The Research Tax Credit – A Tax Saving Strategy for Architectural and Engineering Firms?
A frequently asked question these days is, “do architectural and engineering/construction firms qualify for the R&D tax credit?” The answer, unfortunately, is not simple. While research tax credits can be a lucrative incentive for any firm, a unique set of facts and circumstances is required for an A&E firm to qualify.
For an activity to qualify, it must meet four criteria:
- The project must discover information relating to a new or improved business component; a business component can be a product, process, technique, formula, invention or software item.
- Research must be technological in nature; it must utilize principles of the hard sciences (engineering, chemistry, biology, physics, computer science, etc.).
- The research must be intended to eliminate uncertainty regarding the development or improvement of a business component; design uncertainty does satisfy this requirement.
- A process of experimentation must be used to eliminate the uncertainties-evaluation of alternatives, such as by calculation, drawing, modeling or simulation.
Architecture and engineering (A&E) firms are generally involved daily in developing new or improved business components that are technological in nature, making it easy to satisfy criteria 1 and 2 above. However, many A&E firms believe there is no technical uncertainty regarding those development activities and that design is just “what they do.” Those firms may overlook the fact there are significant technical uncertainties addressed in schematic or system design of a business component, as well as in detailed designs; both likely satisfy the uncertainty requirement in the tax credit regulations.
Regarding the process of experimentation requirement, projects with technical uncertainties will require designers to develop and evaluate multiple alternatives and innovative solutions to uncontrollable constraints.

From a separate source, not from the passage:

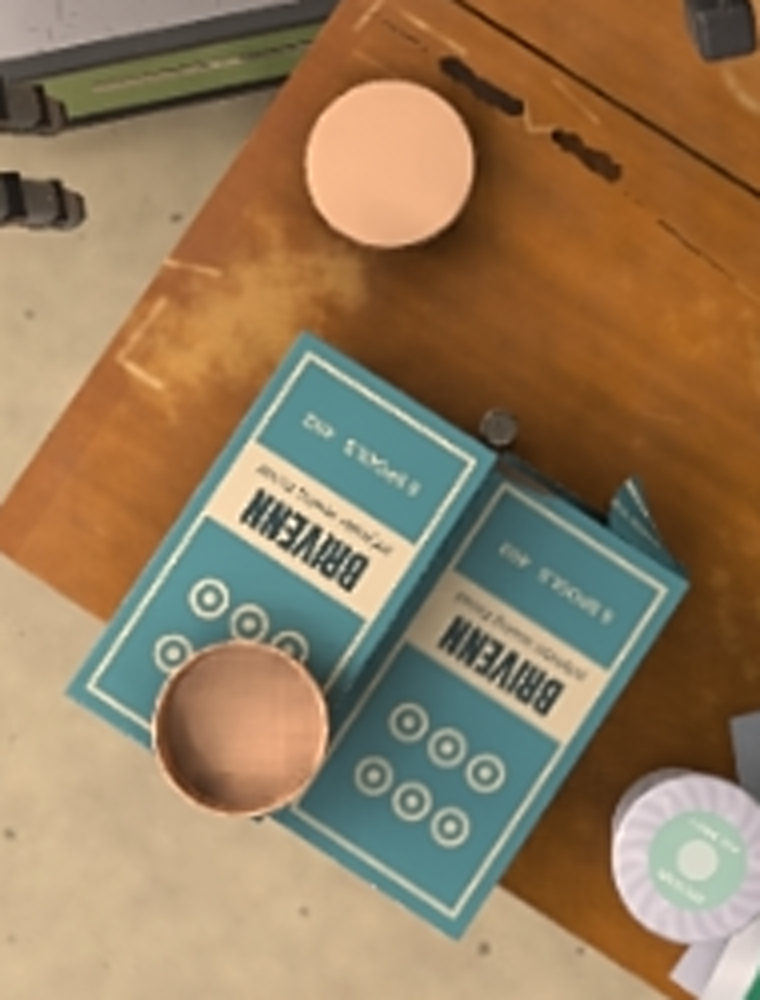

Evaluation of alternative designs and design changes provides good indications of qualified research.
Examples of activities that may be eligible for R&D tax credits include:
- Development of new plant and process assays.
- Expansion and optimization of existing plant operations.

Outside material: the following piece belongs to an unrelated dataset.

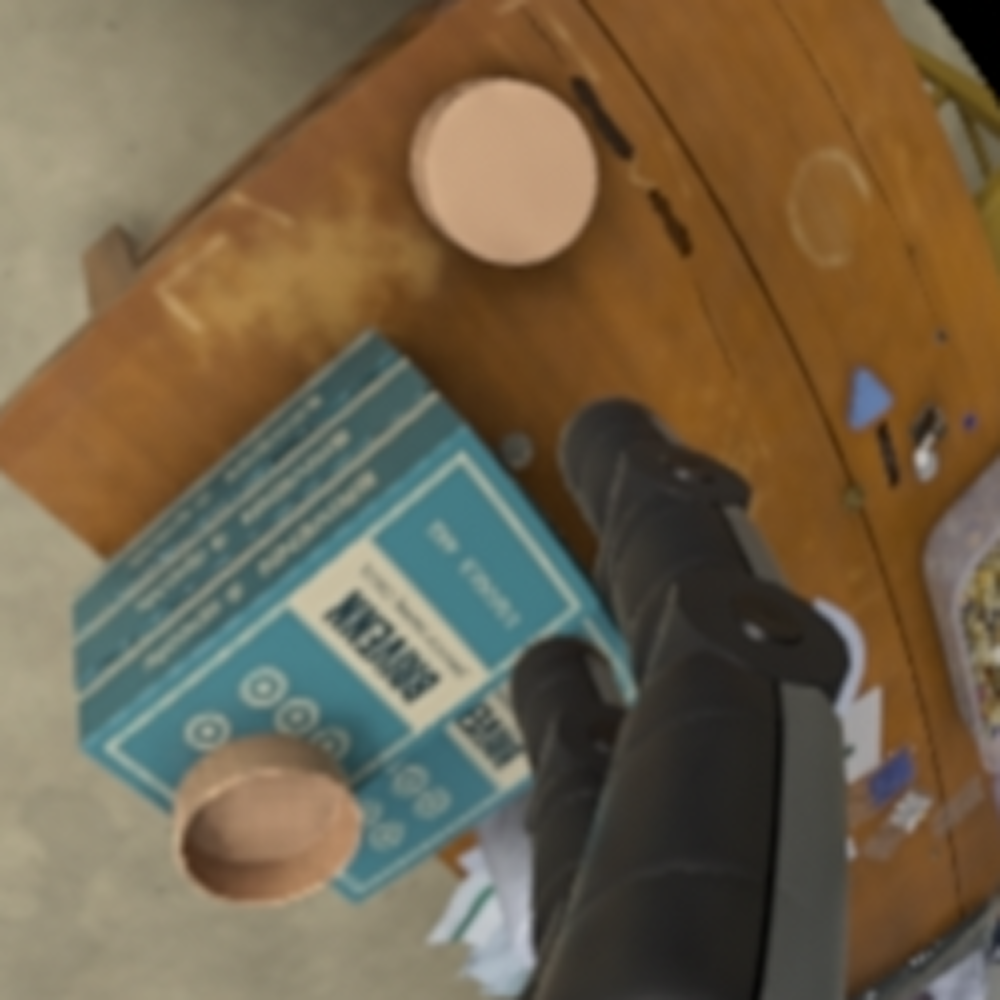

- Construct-ability reviews intended to identify improvements to asset or process design.
- New production systems or high-tech processes to produce or treat hydrocarbons, hydrogen, ammonia, ethanol, and/or other molecular compounds.

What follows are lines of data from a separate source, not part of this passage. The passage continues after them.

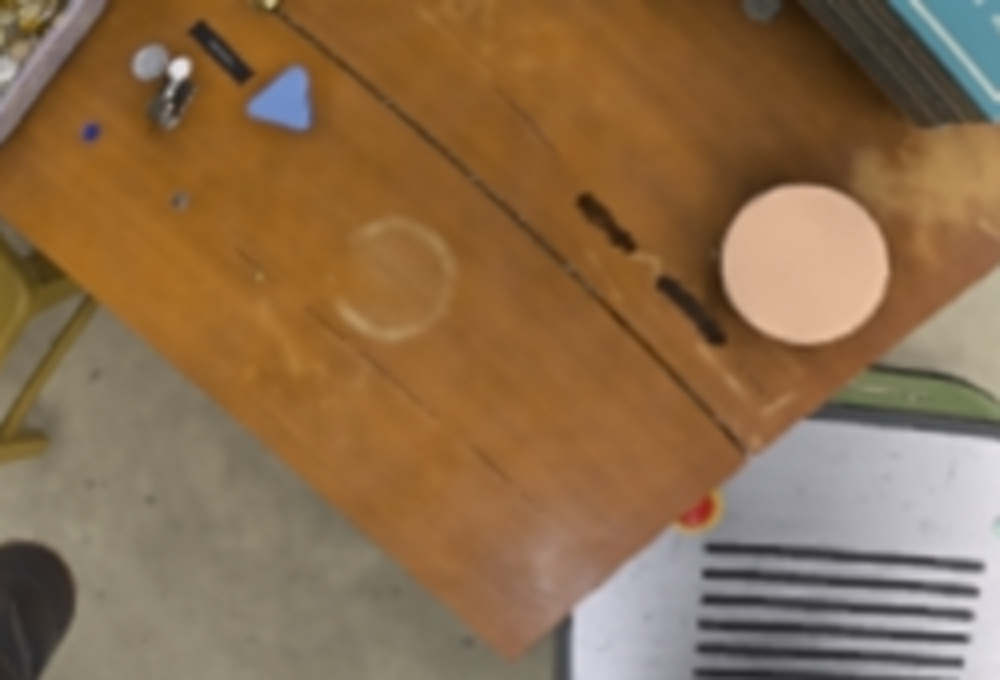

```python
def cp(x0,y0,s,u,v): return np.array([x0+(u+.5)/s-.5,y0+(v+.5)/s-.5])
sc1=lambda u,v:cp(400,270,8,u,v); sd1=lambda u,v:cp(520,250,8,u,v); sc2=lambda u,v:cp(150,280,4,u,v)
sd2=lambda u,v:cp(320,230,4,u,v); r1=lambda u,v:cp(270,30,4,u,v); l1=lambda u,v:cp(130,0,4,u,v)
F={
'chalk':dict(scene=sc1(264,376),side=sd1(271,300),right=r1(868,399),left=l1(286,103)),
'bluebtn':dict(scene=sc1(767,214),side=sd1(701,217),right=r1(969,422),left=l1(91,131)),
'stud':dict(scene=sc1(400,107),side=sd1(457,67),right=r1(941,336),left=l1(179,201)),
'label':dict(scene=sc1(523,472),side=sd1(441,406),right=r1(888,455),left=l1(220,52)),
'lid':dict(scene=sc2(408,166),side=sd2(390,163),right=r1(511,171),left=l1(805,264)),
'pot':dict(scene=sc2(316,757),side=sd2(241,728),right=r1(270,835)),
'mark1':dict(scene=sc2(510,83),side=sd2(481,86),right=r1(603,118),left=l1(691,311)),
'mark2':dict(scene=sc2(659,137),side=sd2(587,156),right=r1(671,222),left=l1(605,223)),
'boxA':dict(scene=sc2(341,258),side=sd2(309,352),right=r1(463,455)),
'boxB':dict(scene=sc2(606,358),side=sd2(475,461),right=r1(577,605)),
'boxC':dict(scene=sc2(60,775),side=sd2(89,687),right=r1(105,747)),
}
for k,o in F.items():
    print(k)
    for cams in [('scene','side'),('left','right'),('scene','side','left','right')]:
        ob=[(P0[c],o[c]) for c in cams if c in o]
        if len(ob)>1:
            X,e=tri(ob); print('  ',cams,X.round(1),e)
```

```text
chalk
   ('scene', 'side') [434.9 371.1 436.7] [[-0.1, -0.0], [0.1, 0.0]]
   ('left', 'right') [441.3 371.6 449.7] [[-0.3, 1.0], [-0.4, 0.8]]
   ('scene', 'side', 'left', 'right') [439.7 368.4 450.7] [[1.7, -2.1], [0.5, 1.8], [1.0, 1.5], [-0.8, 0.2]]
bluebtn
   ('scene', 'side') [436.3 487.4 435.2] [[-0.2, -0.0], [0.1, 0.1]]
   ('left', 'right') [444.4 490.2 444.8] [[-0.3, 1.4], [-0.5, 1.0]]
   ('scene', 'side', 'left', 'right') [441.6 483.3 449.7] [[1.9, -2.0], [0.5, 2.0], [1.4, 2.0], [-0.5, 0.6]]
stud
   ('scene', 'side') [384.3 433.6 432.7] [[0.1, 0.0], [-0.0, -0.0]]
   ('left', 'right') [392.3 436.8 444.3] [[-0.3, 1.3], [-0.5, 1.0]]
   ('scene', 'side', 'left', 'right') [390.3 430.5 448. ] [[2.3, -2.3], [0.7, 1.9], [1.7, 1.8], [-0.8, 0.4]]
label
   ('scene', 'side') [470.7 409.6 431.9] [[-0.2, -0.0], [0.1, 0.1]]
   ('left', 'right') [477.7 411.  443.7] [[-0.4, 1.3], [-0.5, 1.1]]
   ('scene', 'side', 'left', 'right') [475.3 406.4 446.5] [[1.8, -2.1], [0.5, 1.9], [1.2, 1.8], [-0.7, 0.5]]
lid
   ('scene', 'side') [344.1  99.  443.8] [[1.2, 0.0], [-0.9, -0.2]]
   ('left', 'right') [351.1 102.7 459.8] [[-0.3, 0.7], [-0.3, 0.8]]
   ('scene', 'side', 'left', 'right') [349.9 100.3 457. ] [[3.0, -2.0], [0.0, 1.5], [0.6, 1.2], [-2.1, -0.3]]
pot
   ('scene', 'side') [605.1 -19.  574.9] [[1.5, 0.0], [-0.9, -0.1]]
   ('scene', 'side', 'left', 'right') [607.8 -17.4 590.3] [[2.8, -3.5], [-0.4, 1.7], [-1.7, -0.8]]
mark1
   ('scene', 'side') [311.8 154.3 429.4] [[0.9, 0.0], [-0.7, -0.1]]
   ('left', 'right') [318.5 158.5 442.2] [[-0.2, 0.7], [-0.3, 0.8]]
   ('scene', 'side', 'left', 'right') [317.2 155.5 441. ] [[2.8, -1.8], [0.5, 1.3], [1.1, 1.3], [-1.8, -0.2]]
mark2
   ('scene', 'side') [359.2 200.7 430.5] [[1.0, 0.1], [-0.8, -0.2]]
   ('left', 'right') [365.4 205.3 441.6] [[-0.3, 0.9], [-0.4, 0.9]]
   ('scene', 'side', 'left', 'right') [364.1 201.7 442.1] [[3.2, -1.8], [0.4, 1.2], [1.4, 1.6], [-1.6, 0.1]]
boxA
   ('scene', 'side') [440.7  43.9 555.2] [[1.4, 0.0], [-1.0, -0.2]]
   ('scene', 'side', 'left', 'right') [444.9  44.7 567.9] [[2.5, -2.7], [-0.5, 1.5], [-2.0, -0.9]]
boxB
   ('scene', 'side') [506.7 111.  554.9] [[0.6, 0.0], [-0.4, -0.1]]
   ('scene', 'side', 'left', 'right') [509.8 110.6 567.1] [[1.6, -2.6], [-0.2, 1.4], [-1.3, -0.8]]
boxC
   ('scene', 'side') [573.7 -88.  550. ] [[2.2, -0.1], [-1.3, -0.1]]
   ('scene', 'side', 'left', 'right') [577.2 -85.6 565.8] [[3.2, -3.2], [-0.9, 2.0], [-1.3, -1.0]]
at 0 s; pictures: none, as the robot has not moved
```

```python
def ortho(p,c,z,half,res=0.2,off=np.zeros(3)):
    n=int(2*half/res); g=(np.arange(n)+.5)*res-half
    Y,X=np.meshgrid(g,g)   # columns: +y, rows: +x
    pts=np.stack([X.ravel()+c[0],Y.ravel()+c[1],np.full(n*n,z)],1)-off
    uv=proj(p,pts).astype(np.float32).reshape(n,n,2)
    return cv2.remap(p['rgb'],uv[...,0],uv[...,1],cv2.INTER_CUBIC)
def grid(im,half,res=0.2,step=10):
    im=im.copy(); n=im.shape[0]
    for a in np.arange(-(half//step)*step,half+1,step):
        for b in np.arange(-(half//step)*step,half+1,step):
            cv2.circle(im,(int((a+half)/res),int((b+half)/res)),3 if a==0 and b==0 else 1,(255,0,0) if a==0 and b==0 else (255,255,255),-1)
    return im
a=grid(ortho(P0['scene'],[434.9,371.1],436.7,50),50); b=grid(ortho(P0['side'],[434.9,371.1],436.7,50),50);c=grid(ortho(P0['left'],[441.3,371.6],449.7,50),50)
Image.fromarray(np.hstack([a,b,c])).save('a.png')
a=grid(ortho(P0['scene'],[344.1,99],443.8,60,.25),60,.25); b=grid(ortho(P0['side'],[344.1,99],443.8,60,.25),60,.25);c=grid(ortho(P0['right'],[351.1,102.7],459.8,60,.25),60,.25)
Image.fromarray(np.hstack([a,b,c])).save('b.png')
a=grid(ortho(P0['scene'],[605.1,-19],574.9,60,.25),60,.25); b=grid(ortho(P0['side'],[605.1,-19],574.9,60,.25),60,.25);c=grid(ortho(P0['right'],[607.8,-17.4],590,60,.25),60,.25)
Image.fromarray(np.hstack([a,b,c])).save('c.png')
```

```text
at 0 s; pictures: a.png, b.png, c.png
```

- Process design relating to the integration of key components.
- Development of innovative assembly or construction methods that accelerate or improve the construction process associated with large infrastructure assets.
- Design of temporary structures used in the construction process.
- Development of computer models for analyzing design configurations, performance characteristics and environmental impact.
Although A&E firms are expected to be involved in several activities that meet the qualification requirements, this does not necessarily mean there will be research credits available; there are potential exclusions that could limit eligible expenses. The primary concern for A&E firms is the exclusion related to funded research. Research is deemed to be “funded” if the taxpayer is not financially at risk for the research or if the taxpayer does not own the rights to the intellectual property.
The deciding factor in whether a company is financially at risk for the research is the payment terms of the contract, i.e. whether payment is guaranteed regardless of success or failure. If payment is guaranteed, the company has no financial risk since the risk of failure lies with the customer. However, for most A&E firms, payment is contingent upon success; “If we don’t deliver, we don’t get paid.”
Intellectual property terms, especially ownership rights to the research results, are just as important as determining financial risk. In situations where the contract stipulates ownership of the work product belongs solely or exclusively to the customer rather than the firm, the research is still considered “funded” regardless of the payment terms of the contract. In addition, contracts may consider work product to be “work for hire” under U.S. copyright laws, which would categorize the efforts as “funded” as well. Contracts for technical diagnosis, evaluation, observation, review and study, not new design, often fall into this category. The tax preparer should note that contracts are used to determine financial risk and rights, and are usually requested as documentation during IRS examinations.